130 min | R | December 10, 2021 | A24
A washed-up porn star washes back into his Texas Gulf Coast hometown with no money and no shame. He starts dealing weed and grooming a teenage girl who works the donut counter. Mikey calls it love. It is a hustle wearing a smile.
Mikey Saber returns to Texas City broke, banned from the adult film industry, and out of options. He moves back in with his estranged wife Lexi and her mother and starts selling marijuana to fund his comeback. The film tracks a charming parasite who attaches himself to everyone within reach and drains them dry. Sean Baker builds the whole picture around a man who never stops performing and never once tells the truth. The real subject is American hustle culture and the people it leaves wrecked in its wake.
Simon Rex plays Mikey as a motormouth con artist who treats every conversation as a sales pitch. He is magnetic and exhausting in equal measure, and Rex never softens the rot underneath the charm. Suzanna Son plays Strawberry, the teenager behind the donut shop counter, with a wide-open innocence that makes Mikey’s predation sicker by the scene. Bree Elrod plays Lexi with hard-won exhaustion and a thousand-yard stare that says she has heard every one of Mikey’s promises before. Brenda Deiss plays Lexi’s mother Lil as a tired enabler who lets the chaos in because she needs the rent.
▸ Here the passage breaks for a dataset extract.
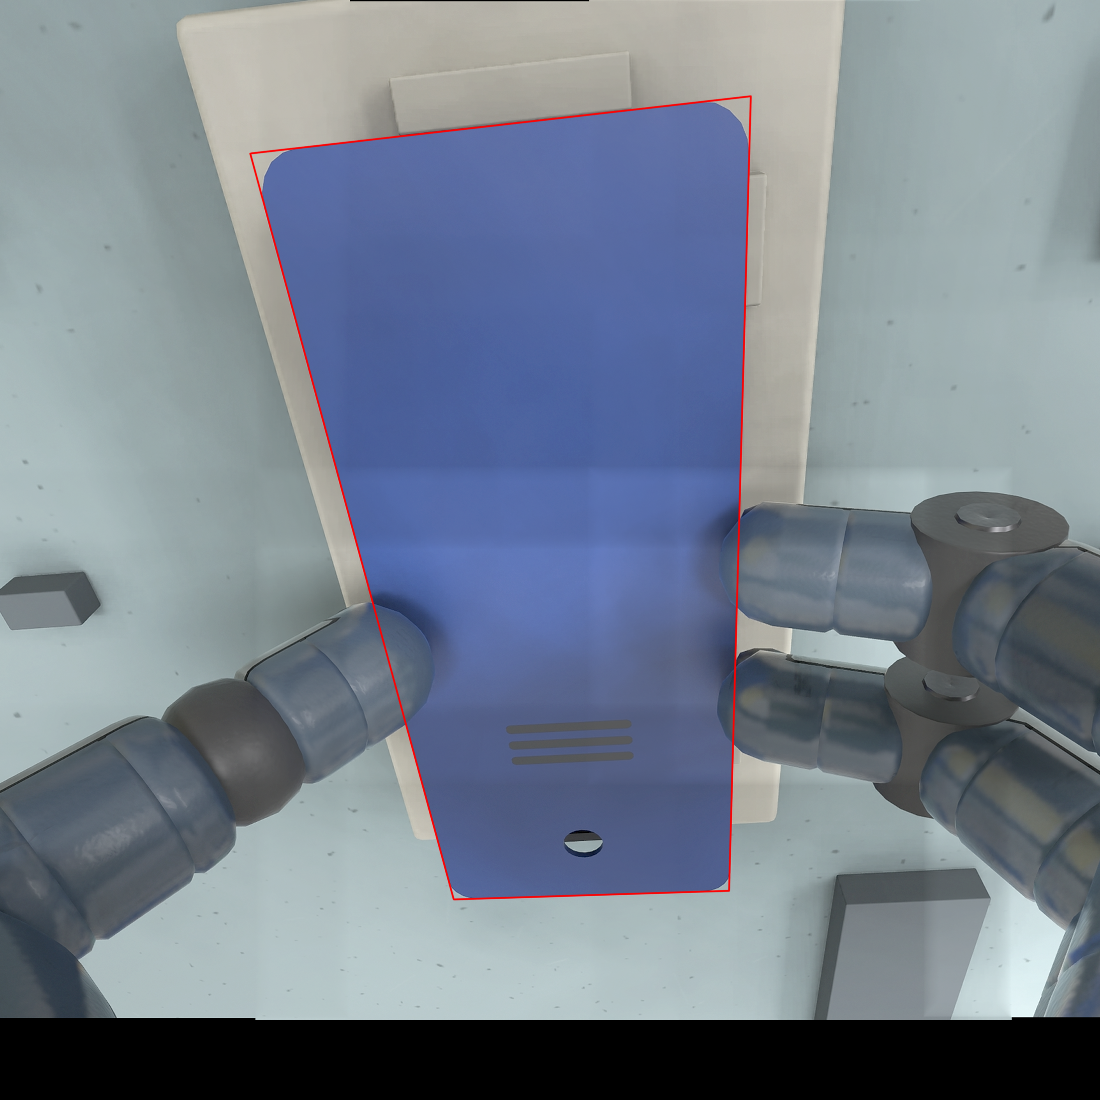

Baker and co-writer Chris Bergoch shoot the film in sun-blasted 16mm that turns the refinery skyline into a constant backdrop of smokestacks and chemical haze. The grain and the heat make Texas City feel like a place the rest of the country forgot. Baker cuts to NSYNC’s “Bye Bye Bye” at key moments and lets the bubblegum pop curdle into menace. The handheld camera stays loose and close, and Baker fills the frame with nonprofessional actors whose faces carry real weather. The production never glamorizes the poverty and never condescends to it either.
This is a film about a man who mistakes appetite for ambition and leaves a trail of damage behind every smile. Mikey believes his own pitch, and that self-delusion is the engine of the whole story. Baker refuses to redeem him and refuses to fully condemn him, which is harder and more honest. The film holds you inside Mikey’s orbit long enough to feel the pull of the charm and the dread of where it leads. It is a portrait of a predator who thinks he is the hero of his own comeback.